Orum Therapeutic unveils clinical design of HER2 target ‘GSPT1 degrader’ at ASCO

Orum Therapeutics (CEO Lee Seung-joo) presented HER2-targeted GSPT1 (G1 to S phase transition) for patients with advanced solid tumors expressing HER2 at the American Society of Clinical Oncology (ASCO) held in Chicago, USA from 2nd (local time) to 5th. We will disclose the design of a phase 1 clinical trial of protein 1) decomposer ‘ORM-5029 (development code name)’. ‘GSPT1’ is a ‘translation termination factor’ that regulates the final step of translation during intracellular protein synthesis.

ORM-5029 is a substance that specializes in degrading GSPT1 only in specific target cells, not general cells, by using Oreum’s first platform technology, TPD (Dual-Precision Targeted Protein Degradation). It is a combined HER2-targeted antibody drug (ADC) that combines a GSPT1 disruptor with ‘Pertuzumab (product name: Perzeta)’. The company explained that it increases the tolerance period compared to the effectiveness of protein degradation and improved drug delivery.

According to the company, this poster presentation is led by Professor Sara A. Hurvitz (Director of Clinical Research in Breast Cancer) at the David Geffen School of Medicine at the University of California, Los Angeles (UCLA), who is currently is conducting clinical trials in the United States. Professor Hervitz conducted the clinical study ‘DESTINY-Breast03’ comparing the ADC treatment of HER2-positive breast cancer ‘Enhertu (ingredient trastuzumab deluxtecan)’ and ‘Cascyla (ingredient trastuzumab emtansine)’.

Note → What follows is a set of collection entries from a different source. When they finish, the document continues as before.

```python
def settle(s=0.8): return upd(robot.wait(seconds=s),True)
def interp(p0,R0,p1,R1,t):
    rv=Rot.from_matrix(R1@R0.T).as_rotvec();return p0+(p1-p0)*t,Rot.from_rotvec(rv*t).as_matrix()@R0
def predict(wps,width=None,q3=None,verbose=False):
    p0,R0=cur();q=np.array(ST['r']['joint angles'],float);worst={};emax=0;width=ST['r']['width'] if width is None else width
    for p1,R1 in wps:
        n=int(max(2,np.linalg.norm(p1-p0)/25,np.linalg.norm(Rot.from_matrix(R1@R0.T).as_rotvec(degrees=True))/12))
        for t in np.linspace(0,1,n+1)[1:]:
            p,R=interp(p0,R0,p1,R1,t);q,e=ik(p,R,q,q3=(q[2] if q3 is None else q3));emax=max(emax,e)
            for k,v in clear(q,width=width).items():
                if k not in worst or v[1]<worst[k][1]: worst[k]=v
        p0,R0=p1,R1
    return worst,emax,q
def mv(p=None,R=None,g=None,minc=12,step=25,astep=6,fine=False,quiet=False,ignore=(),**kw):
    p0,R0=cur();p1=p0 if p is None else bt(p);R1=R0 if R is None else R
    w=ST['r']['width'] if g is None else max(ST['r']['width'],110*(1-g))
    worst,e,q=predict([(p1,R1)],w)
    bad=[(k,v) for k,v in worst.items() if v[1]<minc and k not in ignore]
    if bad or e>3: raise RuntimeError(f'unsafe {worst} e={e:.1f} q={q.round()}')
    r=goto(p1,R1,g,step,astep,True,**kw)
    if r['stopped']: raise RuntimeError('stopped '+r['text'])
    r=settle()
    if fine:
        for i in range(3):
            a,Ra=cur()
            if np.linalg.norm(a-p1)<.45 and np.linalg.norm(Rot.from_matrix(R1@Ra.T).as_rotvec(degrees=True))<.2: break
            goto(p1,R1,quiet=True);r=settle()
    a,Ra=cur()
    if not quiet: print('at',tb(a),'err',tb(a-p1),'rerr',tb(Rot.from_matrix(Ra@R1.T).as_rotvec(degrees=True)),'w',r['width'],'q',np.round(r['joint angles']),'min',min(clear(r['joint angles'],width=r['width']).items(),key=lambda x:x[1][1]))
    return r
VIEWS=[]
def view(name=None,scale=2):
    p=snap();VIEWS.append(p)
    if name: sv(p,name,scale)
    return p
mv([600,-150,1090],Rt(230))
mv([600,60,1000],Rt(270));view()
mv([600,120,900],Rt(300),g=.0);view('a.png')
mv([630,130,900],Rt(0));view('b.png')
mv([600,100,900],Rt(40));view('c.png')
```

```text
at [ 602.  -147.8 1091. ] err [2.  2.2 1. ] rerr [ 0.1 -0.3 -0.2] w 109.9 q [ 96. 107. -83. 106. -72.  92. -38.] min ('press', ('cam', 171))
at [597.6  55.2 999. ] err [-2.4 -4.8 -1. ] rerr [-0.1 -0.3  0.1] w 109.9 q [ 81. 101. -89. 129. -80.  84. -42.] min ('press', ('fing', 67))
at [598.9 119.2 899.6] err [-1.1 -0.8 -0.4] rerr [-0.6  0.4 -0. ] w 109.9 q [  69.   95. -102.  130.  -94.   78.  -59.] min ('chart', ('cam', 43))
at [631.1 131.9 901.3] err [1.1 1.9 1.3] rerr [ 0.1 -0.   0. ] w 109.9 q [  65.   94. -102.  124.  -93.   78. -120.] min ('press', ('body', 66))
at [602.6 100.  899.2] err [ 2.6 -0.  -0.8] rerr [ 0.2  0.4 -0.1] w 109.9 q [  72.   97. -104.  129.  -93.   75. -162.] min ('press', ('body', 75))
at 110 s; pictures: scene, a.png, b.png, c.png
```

The company is evaluating the safety, tolerability and efficacy of ORM-5029 by intravenous administration through a phase 1 clinical trial. Clinical trials, which began administering the first patient in October last year, are ongoing for approximately 80 patients breast cancer with the aim of developing a treatment for breast cancer that has relapsed or is refractory to existing HER2 targeted treatments such as Enhertu. Clinical trials are underway at more than six institutions, including UCLA, the MD Anderson Cancer Center, and the Dana Farber Cancer Institute.

Lee Seung-joo, CEO of Oreum Therapeutics, said, “Many new alternatives have been proposed for breast cancer treatment,” and “However, there are still areas for breast cancer patients with a poor prognosis. ” He added, “We will introduce an alternative treatment to patients by collaborating with clinicians who have made various attempts to treat breast cancer.”